Kylo knows that Hux is dangerous.
He pretends to not be, in that sly weasel way of his, but he is. He has the backing and loyalty of the First Order military in the way that Kylo never did and, frustratingly, still doesn’t, even though formally, he is Supreme Leader. He distinctly gets the feeling that all the officers think of him as they would of an overgrown toddler with an ion cannon – unpredictable, dangerous, but only to be taken seriously to the extent that he can be disarmed and neutralized.
They actually listen to Hux.
This baffles Kylo. Hux has no vision, no real sense of what Power is – the sort that comes with having the Force, the sort that keeps Kylo awake at night sometimes, lying on his back, breathing deeply, feeling like he has a fraction of the entire universe’s weight on his chest. He gets glimpses, at times, of the eternal past, present and future. Not Force visions, per se, but—flashes – more feelings and shivers of things to come, than anything concrete.
Hux can never understand that. He can never know what it means to stand on the bridge, the deck flooded with red and yellow light from a planet’s sun just peeking over its edge, and suddenly be overcome with a feeling he has felt before in meditation. What it is like to feel a sense of destiny, a compelling sense of urgency, without always knowing what it means.
Hux can not understand that.
None of them can. And perhaps that is why it is Hux they listen to – his pronouncements make sense to them. What Hux offers them does not depend on grasping a bit of eternity and trying to hold on to it. Trying to master it and make something of one’s own out of it by sheer will.
Hux is prosaic, banal, vulgar in his simplicity—
*
In the Force, Hux is a million starbursts tightly forced into a single Force signature and cast out into the darkness, floating in between all the paling other blotches of white and silver. He is always just barely in the periphery of Kylo’s Force meditations, following him around, interfering and intruding. Too bright, too forceful to ignore.
*
Hux is dangerous.
Kylo knows that Hux is an ally.
As much as the thought irritates Kylo, it is unmistakable that it is beneficial to have Hux as an ally rather than an enemy. He needs the First Order army – which is far from perfect, but is still the sharpest, most powerful organized military force in the galaxy. He needs to keep Hux close and feeling like he can have something to gain from subordination to Kylo. This is necessary to Kylo’s very survival and objective.
Hux is an ally against the Resistance. Despite himself, Kylo must acknowledge that Hux knows prosaic military strategy well and knows how to channel the Order’s military forces effectively against the Resistance. The more Kylo justifies this as a necessity and not a concession the easier it is for him to appreciate the knife-edge of Hux’s figure and the hardness of his gaze when he is commanding a battle. The easier it is to feel pride that this general is under his command.

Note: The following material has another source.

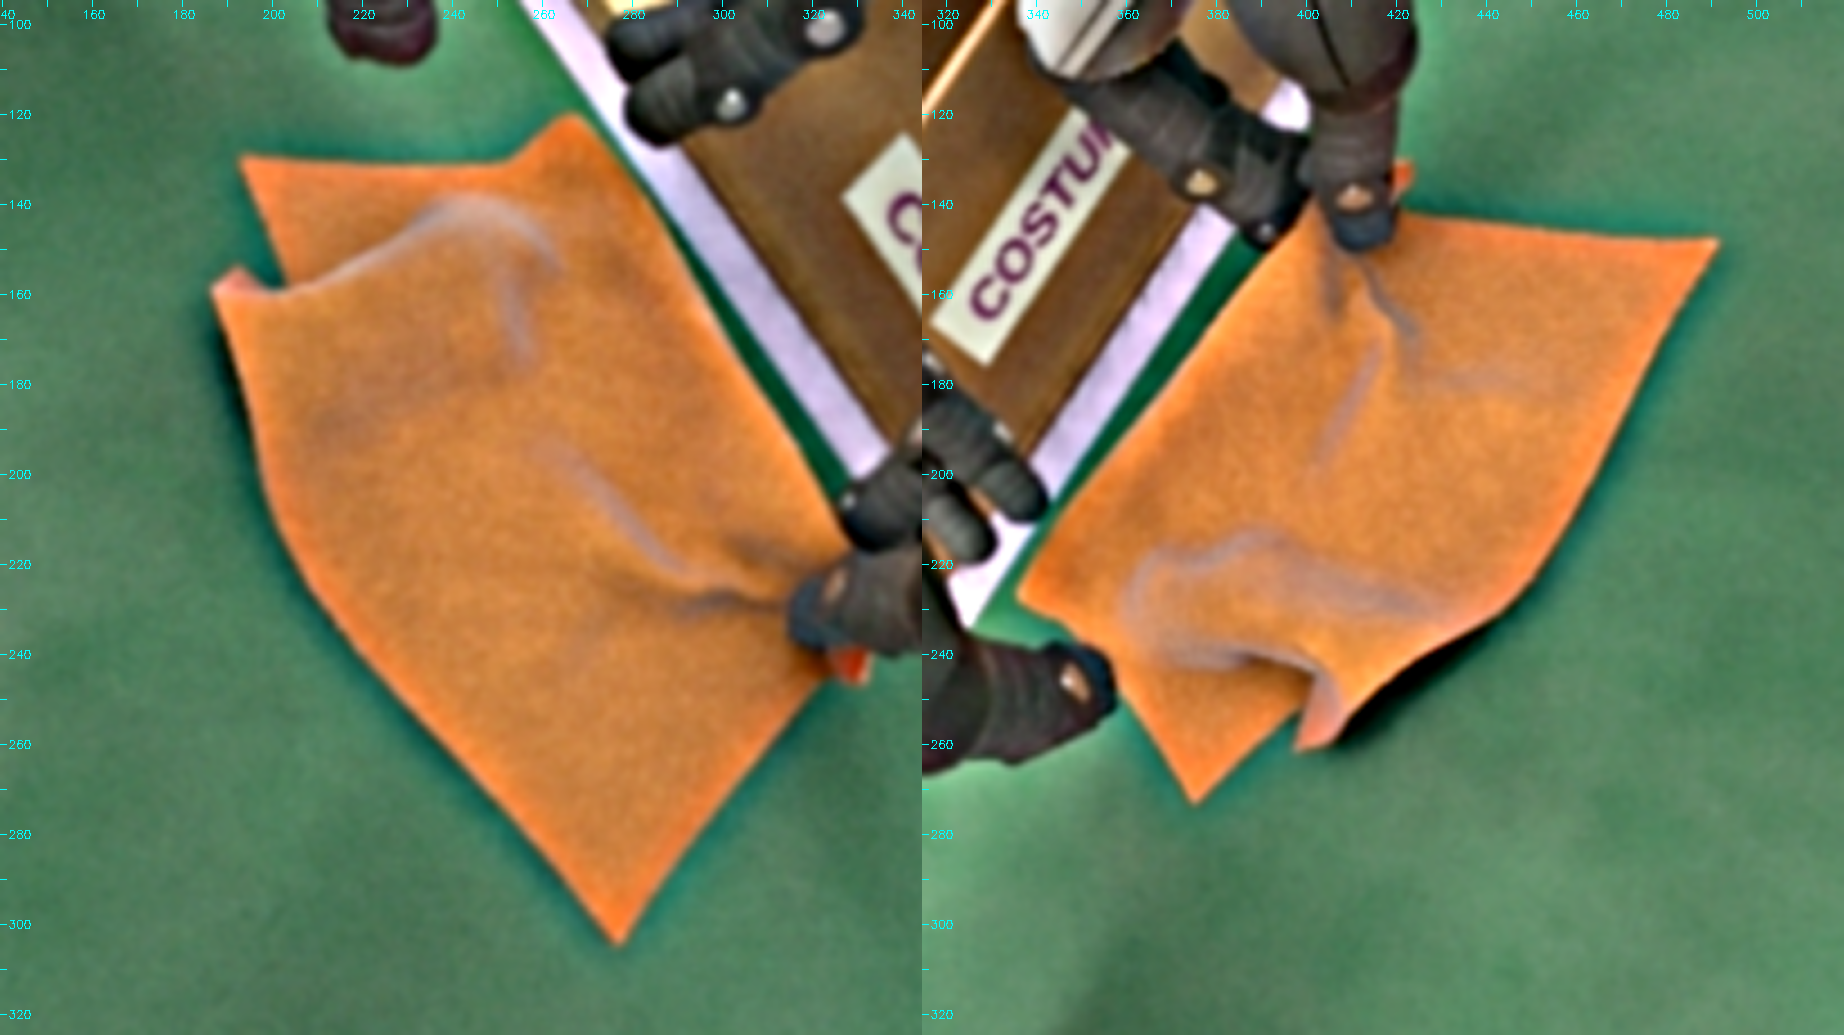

Perhaps this is what Snoke had seen in Hux all along. A man who has found a meaning in a life of servitude to a procedure and multidimensional game of chess. As unbecoming as such things seem, they are effective, and Kylo needs efficiency, he needs someone who will give him the time to fully understand what the Force is telling him.
Hux stares him down and straightens his shoulders but he does, ultimately, as Kylo says, in one way or another. There is an order to his world – even when he does not like it – that Kylo never had. The Force does not allow for order as such, only for destiny, though even that is ever-shifting, Kylo needs this too, especially when he starts to drift too much.
He resents that need but he needs it. Snoke is dead, he is in charge, and he must keep his wits about him.
Hux is the reminder of why Kylo must cultivate his power, must reap the insights the Force gives him, to not become something so narrow—
*
Hux is the quiet voice in his head that says “Enough,” in soft, almost gentle, tones when Kylo is too far gone to pull himself back from the abyss. Somehow, he is always there, his gaze like dry ice – so cold it burns. And he says “enough,” without speaking and Kylo listens on instinct, like a child lured to bed when tired, though obstinate.
*
Hux is an ally.
Kylo knows Hux is a witness.
A witness of all the good and all the bad that Kylo has done, though it is doubtful Hux would ever testify to the good, even if he understood it to be good. But he is the one who stands by through the months as Kylo grapples with he Force’s meanings and signs, tries to figure out where to go from here. He knows there is some part of his destiny tied to the scavenger girl, Rey. That he must find a way to unite their powers. This becomes clearer by the passing cycle.
Hux does not understand Kylo’s festering fears on this account. His own ambitions are military and political while Kylo’s are far more far-reaching, claiming the fate of the entire galaxy for perhaps thousands of years to come. But he is the only one who stands by and watches Kylo struggle on this account, without understanding but without asking idiotic questions.
The others do not understand anything and a rumor festers that he is in love with a resistance brat or that he is unable to staunch the guilt of killing his father.
“I know you’re not in love with her,” Hux says one time, almost out of nowhere, not facing Kylo. “That girl who has befriended the traitor.”
“What does this have to do with anything?”
“I think it frustrates you that people think you are in love with her. Because you—she has some meaning to you. To you and that Force of yours.”
Kylo looks over sharply. Hux still has his eyes fixed on the large viewport. They are alone on the command dock.
“I also know you are not so tortured by your father’s death.”
“How would you know that?” Kylo asks, amused.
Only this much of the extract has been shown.